Más de 14 especies de malezas se encuentran entre las que más afectan al cultivo de soya en las principales zonas productivas del departamento de Santa Cruz. Algunas presentan resistencia a diferentes herbicidas, mientras que otras se caracterizan por ser de difícil control.
Modesto Roque, investigador especialista en manejo de malezas, presentó durante el Primer Congreso Internacional de Agricultura Sostenible resultados de trabajos de investigación sobre el manejo y control de malezas en el cultivo de soya, y brindó recomendaciones para reducir su impacto en la producción.
Roque explicó que inicialmente se realizaron relevamientos en las principales zonas soyeras de Santa Cruz, con el objetivo de identificar las malezas presentes en los campos, principalmente aquellas de difícil control y las que presentan resistencia a diferentes herbicidas.
Entre las principales malezas identificadas se encuentran Amaranthus, golondrina, Conyza, Hierba caliente, camotillo, Malacra, Pata de gallo, Oryza, Maicillo y Arocillo, entre otras.
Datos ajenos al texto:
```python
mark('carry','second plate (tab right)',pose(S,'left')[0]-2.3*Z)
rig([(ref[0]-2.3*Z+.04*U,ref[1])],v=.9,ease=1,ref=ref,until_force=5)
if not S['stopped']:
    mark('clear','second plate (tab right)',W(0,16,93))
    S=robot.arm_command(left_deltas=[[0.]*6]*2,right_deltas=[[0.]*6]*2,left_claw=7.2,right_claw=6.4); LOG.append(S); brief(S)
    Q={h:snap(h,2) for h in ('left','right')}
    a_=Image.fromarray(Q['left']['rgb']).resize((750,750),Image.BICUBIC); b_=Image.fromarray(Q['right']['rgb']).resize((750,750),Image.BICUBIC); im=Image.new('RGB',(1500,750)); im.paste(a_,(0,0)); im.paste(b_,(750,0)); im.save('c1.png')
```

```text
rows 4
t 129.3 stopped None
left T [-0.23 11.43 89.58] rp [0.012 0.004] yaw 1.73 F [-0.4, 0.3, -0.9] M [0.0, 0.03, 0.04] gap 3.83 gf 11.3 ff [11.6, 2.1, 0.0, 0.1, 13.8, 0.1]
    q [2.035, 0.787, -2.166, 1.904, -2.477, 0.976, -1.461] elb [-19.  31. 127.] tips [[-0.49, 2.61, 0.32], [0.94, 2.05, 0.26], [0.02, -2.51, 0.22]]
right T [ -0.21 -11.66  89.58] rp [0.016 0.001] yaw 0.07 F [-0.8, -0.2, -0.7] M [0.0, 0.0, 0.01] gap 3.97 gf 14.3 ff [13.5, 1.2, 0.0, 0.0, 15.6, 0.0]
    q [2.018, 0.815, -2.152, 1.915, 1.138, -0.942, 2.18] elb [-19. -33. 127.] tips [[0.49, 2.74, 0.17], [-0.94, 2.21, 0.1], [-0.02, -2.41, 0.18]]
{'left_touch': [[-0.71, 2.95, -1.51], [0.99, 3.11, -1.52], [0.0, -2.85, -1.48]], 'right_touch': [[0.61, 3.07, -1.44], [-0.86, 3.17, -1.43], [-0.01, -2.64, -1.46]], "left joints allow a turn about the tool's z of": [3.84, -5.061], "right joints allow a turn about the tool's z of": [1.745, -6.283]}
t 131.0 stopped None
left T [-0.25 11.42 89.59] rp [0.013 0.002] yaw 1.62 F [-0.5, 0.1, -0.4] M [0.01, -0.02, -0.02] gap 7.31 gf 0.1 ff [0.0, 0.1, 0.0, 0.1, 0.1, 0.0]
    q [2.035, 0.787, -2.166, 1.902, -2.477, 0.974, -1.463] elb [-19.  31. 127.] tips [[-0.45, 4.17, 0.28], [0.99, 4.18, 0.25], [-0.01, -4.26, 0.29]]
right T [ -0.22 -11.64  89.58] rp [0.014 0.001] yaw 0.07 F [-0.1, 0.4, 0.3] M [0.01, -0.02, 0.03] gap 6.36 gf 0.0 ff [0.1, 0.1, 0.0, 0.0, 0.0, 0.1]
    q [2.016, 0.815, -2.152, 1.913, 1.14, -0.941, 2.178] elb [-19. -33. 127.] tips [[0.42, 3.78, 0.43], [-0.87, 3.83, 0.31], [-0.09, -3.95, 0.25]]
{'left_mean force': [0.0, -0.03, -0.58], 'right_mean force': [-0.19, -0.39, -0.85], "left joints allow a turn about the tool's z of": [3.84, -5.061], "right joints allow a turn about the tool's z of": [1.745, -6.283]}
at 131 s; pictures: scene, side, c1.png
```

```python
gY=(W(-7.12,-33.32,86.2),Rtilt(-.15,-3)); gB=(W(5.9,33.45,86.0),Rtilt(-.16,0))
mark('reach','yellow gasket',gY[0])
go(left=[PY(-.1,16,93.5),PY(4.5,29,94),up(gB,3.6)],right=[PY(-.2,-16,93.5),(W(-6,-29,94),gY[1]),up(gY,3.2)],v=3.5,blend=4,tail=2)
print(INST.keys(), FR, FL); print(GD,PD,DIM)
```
Actualmente, Amaranthus constituye uno de los principales problemas para la producción de soya y está presente en aproximadamente el 85% de los campos evaluados.

“Las malezas pueden ocasionar pérdidas de rendimiento de entre 30% y 70%, dependiendo de la especie, su población y el momento en que aparecen en el cultivo. Por eso es fundamental identificarlas y realizar el control en el momento adecuado”, señaló Roque.
A partir de los relevamientos, se establecieron trabajos de investigación para evaluar diferentes estrategias de manejo. Una de ellas comienza en el barbecho, mediante herbicidas sistémicos, principalmente hormonales como 2,4-D, triclopir y fluroxipir, además de graminicidas como clethodim y haloxifop, utilizados en mezcla con glifosato.
Dependiendo de la especie y del nivel de control alcanzado, también se evaluaron aplicaciones secuenciales con glufosinato + flumioxazin o glufosinato + saflufenacil.
Otro componente de las investigaciones estuvo orientado al manejo del banco de semillas de malezas en el suelo, mediante el uso de herbicidas preemergentes. Entre las alternativas evaluadas se encuentran sulfentrazone, flumioxazin, diclosulam y metribuzin, en combinación con S-metolachlor e imazethapyr, además de clomazone para el control de gramíneas.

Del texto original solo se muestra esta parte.